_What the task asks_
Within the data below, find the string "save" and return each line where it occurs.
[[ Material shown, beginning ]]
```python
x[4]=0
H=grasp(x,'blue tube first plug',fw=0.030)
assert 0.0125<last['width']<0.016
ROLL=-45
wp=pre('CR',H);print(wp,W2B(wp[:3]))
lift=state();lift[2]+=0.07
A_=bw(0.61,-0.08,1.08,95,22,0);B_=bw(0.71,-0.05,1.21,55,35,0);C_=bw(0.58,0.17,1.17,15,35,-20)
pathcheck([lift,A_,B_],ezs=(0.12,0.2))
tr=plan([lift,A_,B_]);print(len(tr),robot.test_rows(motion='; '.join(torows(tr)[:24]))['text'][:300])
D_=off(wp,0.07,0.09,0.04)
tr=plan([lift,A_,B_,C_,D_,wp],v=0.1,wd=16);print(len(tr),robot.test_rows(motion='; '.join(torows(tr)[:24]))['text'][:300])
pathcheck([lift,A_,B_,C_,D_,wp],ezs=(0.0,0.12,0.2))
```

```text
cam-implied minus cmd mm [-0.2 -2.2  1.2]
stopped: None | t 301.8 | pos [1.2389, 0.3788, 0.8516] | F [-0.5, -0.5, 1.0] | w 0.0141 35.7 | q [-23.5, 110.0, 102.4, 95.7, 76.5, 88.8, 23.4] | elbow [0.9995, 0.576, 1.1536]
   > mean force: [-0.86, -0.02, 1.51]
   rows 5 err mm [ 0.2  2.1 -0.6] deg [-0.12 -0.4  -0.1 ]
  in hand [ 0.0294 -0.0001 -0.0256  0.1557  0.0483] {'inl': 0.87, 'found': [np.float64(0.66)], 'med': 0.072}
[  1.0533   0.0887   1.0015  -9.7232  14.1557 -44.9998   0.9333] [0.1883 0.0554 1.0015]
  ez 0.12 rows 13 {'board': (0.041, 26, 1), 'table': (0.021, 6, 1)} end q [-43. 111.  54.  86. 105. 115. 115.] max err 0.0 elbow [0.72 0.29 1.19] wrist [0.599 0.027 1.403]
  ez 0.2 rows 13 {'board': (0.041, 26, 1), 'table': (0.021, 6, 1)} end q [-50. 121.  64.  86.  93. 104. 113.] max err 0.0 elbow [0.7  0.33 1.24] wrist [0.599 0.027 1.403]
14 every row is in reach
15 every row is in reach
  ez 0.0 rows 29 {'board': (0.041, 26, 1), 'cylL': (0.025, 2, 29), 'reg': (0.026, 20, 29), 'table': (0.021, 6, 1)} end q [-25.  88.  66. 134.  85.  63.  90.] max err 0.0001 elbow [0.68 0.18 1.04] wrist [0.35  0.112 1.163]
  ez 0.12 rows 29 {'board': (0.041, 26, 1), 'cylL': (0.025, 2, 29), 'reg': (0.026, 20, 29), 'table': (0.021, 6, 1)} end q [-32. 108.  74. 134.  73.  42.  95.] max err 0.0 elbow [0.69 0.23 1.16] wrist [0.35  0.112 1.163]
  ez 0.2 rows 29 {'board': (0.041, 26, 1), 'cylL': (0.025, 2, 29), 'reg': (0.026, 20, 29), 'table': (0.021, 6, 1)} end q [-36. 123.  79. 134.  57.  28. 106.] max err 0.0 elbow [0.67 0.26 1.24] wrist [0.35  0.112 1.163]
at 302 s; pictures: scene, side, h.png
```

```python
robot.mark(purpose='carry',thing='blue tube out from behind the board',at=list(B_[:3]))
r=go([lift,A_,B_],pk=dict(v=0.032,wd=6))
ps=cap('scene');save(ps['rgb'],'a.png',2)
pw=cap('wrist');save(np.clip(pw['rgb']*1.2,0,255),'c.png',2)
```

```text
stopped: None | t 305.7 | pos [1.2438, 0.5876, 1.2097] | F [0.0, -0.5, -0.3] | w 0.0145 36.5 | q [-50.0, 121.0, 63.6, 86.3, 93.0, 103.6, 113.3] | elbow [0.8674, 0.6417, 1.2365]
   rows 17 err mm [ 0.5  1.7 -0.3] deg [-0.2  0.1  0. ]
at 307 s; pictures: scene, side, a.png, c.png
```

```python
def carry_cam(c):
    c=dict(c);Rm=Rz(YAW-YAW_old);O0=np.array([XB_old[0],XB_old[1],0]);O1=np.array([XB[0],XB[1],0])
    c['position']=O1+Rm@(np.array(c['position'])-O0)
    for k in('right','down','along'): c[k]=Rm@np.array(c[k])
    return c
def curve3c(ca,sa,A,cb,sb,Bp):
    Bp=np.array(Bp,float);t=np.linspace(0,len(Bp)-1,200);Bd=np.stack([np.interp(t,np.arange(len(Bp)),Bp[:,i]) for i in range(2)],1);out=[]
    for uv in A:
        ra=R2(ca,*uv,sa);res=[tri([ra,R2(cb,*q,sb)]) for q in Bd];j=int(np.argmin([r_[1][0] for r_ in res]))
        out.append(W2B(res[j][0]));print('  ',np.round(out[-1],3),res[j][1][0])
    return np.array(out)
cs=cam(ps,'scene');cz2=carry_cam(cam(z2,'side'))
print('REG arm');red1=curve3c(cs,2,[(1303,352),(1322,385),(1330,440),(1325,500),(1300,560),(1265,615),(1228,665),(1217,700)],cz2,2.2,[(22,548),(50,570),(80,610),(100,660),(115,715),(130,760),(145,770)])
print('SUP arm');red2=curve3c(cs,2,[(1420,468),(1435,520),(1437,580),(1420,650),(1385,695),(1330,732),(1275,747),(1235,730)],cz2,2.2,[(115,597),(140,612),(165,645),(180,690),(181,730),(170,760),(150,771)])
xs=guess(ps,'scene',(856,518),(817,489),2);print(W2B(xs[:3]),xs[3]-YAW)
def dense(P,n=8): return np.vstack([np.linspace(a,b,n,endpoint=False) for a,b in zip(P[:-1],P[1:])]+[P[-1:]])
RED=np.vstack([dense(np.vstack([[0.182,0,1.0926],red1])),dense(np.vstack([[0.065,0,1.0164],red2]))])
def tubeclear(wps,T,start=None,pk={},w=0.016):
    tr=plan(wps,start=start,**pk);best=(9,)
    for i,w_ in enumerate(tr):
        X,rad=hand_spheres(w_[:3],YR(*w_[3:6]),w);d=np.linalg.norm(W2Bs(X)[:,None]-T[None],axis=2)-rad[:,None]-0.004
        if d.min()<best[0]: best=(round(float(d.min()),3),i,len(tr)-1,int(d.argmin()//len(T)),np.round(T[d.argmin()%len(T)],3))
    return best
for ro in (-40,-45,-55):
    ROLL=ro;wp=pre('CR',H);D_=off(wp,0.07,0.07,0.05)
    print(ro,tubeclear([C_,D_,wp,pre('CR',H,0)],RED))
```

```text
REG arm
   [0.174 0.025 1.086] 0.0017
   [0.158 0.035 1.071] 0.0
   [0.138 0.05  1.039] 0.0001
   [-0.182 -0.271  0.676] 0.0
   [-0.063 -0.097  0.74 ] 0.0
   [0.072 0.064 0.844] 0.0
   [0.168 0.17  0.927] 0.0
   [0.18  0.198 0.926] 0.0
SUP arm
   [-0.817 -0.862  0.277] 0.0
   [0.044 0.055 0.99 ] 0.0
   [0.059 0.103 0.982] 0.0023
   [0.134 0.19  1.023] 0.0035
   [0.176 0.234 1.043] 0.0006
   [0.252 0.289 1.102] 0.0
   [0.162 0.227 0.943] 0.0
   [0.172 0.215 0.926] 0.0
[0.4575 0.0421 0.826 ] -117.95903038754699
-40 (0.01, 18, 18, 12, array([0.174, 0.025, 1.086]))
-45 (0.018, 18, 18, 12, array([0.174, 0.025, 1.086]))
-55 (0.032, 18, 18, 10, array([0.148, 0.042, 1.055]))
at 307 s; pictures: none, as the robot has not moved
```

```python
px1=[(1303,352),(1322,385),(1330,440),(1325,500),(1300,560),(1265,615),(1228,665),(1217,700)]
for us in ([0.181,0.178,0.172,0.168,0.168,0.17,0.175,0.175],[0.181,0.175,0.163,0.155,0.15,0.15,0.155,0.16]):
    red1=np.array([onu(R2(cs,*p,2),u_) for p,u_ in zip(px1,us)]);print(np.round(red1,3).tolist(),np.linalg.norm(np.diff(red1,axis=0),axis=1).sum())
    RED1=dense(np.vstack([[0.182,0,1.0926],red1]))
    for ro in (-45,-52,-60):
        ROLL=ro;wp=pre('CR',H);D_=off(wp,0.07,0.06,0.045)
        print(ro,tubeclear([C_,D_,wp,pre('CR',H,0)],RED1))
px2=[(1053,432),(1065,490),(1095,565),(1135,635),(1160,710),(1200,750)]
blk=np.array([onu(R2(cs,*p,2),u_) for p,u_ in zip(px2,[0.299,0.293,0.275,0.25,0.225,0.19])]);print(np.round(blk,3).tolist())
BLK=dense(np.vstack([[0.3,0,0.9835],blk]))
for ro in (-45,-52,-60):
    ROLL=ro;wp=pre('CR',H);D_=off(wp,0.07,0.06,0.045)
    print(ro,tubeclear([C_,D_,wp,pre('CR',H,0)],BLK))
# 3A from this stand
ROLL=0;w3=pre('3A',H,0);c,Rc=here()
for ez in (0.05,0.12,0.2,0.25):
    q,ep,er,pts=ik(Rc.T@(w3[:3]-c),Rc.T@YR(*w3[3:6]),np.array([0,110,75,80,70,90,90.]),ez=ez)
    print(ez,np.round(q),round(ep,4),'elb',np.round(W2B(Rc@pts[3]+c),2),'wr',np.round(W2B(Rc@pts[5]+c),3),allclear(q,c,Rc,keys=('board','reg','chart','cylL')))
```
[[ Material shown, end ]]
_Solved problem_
ps=cap('scene');save(ps['rgb'],'a.png',2)
pw=cap('wrist');save(np.clip(pw['rgb']*1.2,0,255),'c.png',2)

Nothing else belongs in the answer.